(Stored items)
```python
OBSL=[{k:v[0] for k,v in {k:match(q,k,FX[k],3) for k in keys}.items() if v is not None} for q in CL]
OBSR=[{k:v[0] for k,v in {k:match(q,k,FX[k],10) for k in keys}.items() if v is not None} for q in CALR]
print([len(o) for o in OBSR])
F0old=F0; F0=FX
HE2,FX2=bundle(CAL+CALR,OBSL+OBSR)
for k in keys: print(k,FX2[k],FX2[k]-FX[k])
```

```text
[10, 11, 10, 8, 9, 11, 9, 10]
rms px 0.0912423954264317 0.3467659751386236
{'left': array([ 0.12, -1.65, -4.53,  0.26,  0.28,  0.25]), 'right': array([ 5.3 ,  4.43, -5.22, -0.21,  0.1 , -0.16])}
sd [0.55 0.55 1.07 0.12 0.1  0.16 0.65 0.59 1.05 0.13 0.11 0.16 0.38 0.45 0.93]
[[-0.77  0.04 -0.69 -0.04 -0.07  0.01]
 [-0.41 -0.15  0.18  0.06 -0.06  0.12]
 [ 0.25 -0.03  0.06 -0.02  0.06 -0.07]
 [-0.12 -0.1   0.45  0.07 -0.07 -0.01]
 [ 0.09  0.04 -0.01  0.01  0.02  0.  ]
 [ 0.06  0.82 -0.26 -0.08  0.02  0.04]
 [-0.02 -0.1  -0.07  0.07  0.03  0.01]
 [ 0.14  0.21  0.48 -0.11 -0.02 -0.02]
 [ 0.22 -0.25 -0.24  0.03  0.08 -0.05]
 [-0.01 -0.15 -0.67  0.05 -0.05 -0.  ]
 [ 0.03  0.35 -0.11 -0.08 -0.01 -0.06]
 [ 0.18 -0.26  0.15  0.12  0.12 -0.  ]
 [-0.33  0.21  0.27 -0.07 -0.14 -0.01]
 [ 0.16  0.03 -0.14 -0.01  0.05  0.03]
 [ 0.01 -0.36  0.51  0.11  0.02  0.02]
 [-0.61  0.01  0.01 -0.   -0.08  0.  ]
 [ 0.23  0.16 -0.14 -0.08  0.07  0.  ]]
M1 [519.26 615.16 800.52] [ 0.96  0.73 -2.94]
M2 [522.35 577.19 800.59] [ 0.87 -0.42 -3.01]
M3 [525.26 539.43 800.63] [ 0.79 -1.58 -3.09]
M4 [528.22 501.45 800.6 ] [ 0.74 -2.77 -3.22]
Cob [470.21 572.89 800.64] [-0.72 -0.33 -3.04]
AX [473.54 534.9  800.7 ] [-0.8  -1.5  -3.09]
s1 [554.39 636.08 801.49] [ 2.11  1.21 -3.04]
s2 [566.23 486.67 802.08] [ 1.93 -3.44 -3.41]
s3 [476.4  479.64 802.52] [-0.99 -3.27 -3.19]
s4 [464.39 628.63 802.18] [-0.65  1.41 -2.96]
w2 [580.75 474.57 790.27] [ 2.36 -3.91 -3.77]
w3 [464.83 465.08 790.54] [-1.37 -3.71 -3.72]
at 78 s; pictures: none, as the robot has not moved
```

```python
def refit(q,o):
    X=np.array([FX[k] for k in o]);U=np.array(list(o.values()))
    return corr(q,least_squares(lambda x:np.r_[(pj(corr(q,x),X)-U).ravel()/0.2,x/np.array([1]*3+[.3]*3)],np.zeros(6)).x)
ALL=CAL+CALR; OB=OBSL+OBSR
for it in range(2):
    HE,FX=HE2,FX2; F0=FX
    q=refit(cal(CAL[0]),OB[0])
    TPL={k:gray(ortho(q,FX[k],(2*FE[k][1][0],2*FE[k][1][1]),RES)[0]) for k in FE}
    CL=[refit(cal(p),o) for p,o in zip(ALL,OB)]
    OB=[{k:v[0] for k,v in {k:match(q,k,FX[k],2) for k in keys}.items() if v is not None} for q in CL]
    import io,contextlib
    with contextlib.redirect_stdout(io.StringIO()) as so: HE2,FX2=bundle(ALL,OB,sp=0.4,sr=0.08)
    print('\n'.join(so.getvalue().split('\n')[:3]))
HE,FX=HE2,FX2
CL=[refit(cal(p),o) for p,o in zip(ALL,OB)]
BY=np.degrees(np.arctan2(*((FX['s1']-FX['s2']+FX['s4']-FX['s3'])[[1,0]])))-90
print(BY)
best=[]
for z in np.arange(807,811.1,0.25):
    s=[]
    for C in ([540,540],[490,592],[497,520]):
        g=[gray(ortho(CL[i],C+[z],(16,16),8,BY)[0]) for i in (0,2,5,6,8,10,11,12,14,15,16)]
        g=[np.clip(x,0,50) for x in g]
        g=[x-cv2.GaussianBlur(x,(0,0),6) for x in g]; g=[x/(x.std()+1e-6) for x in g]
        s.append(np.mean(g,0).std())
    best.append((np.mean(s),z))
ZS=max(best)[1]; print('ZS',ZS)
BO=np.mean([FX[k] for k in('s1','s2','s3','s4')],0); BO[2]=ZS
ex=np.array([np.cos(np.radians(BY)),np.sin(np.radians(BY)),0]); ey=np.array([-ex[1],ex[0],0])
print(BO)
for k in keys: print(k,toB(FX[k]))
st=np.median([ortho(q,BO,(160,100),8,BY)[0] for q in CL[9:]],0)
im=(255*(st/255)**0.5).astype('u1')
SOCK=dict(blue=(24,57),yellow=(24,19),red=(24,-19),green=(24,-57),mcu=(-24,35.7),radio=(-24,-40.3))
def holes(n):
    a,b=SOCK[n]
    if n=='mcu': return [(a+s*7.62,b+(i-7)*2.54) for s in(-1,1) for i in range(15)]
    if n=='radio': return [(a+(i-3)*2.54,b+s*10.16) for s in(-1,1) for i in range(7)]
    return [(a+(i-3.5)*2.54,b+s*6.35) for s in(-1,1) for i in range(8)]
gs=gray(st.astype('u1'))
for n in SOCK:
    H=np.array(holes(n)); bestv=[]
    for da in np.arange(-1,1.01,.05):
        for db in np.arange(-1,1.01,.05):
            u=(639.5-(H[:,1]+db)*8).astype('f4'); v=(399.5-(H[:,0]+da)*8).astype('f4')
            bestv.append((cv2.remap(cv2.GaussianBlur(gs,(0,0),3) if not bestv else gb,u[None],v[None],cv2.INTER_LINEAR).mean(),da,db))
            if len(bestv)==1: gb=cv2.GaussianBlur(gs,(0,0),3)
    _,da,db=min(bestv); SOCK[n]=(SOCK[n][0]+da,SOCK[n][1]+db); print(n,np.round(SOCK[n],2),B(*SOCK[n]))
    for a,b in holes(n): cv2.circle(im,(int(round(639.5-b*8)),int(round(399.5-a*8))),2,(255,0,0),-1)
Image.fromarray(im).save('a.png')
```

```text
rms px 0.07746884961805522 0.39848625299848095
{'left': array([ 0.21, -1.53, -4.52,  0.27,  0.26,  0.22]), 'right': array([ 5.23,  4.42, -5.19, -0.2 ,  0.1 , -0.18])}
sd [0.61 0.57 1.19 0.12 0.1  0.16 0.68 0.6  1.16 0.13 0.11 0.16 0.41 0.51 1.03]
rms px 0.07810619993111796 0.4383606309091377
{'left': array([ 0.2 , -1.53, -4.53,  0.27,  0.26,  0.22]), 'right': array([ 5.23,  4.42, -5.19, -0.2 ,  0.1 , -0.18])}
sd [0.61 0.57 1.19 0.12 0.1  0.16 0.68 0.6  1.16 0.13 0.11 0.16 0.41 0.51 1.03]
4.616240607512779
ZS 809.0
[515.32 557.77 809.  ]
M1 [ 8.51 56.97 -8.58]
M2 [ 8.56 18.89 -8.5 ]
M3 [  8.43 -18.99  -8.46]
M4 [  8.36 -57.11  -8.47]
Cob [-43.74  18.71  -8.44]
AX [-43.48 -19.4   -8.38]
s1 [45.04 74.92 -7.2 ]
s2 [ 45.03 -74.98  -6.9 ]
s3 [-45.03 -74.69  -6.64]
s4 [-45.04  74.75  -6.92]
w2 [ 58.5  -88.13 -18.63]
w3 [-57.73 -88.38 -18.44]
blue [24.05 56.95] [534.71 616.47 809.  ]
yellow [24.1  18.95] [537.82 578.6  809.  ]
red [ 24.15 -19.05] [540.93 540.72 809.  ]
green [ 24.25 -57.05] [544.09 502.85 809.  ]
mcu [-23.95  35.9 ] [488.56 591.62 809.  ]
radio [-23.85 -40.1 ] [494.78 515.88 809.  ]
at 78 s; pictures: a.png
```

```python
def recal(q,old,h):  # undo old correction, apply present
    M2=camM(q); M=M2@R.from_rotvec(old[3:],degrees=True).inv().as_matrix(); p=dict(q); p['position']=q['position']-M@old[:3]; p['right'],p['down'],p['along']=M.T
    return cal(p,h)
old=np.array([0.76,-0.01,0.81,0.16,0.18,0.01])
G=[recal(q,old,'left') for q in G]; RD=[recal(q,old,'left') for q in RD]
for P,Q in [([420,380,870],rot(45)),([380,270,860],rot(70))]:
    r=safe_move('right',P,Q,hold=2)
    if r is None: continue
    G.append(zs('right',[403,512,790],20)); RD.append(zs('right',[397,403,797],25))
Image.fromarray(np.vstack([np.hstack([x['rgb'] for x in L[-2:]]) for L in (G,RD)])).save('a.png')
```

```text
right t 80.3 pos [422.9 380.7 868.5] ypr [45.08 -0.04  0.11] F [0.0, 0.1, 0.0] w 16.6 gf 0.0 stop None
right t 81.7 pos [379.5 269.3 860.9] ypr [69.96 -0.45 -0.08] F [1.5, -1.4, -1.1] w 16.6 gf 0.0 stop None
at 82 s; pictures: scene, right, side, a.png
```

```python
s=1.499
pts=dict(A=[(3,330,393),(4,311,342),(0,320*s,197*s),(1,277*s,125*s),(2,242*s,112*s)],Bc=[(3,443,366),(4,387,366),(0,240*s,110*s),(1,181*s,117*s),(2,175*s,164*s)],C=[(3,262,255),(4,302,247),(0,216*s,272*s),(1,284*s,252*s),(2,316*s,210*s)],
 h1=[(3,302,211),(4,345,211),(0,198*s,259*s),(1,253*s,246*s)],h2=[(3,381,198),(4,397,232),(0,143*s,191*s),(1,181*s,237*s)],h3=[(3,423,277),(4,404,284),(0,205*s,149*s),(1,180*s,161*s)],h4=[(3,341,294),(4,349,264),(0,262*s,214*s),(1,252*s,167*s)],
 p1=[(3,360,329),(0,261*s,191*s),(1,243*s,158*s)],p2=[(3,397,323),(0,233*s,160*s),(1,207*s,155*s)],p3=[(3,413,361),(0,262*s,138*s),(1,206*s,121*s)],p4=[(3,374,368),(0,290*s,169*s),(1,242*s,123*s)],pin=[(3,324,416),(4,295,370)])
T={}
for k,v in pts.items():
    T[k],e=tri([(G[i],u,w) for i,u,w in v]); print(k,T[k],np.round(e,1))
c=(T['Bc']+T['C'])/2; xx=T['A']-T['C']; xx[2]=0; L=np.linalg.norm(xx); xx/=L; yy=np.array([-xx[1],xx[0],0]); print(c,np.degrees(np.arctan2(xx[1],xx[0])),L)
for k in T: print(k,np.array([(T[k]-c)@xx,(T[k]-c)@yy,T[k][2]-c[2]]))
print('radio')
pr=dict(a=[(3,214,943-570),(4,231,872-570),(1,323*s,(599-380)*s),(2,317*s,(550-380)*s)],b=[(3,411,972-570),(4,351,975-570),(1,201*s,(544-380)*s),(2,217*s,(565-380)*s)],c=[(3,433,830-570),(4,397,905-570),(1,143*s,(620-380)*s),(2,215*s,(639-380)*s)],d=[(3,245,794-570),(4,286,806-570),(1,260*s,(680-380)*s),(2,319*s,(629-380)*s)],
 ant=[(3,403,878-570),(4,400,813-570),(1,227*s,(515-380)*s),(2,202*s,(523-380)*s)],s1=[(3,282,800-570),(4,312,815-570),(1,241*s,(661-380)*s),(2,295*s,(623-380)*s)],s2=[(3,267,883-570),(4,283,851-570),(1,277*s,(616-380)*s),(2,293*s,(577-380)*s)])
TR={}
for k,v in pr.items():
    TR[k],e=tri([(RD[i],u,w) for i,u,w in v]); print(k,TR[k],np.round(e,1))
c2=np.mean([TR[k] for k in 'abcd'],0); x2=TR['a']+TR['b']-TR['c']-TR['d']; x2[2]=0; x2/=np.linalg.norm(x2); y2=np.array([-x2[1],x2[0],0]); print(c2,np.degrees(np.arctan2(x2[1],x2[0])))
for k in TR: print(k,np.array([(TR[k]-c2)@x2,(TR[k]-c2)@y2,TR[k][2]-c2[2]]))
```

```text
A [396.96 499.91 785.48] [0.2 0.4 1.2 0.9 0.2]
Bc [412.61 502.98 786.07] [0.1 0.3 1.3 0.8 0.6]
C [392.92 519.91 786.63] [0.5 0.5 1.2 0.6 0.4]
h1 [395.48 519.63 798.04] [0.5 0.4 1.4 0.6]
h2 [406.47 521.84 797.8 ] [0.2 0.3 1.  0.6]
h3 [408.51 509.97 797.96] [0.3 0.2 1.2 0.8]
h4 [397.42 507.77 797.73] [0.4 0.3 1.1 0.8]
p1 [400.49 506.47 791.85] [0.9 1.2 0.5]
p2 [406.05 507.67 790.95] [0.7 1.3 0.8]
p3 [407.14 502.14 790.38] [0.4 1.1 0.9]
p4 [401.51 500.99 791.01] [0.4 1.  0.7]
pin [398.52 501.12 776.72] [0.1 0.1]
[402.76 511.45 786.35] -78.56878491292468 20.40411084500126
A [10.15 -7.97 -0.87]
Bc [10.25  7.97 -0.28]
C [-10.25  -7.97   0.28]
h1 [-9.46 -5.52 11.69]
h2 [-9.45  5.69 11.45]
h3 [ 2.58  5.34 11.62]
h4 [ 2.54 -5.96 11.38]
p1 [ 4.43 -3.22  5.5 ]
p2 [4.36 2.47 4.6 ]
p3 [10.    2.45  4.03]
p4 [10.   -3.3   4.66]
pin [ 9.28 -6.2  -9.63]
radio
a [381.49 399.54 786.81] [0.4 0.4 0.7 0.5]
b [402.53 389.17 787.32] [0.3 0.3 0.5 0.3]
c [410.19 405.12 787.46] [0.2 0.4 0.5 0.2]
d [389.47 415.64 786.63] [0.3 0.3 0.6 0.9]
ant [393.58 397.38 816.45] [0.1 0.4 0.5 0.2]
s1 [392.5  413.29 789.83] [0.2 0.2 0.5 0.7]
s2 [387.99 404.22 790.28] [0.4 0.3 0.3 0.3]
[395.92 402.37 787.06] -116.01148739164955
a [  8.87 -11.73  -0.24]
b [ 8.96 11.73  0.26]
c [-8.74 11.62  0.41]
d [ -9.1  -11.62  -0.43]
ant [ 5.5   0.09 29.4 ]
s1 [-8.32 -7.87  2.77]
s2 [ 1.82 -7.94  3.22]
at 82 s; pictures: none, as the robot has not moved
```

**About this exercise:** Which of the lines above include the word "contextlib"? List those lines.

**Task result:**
    import io,contextlib
    with contextlib.redirect_stdout(io.StringIO()) as so: HE2,FX2=bundle(ALL,OB,sp=0.4,sr=0.08)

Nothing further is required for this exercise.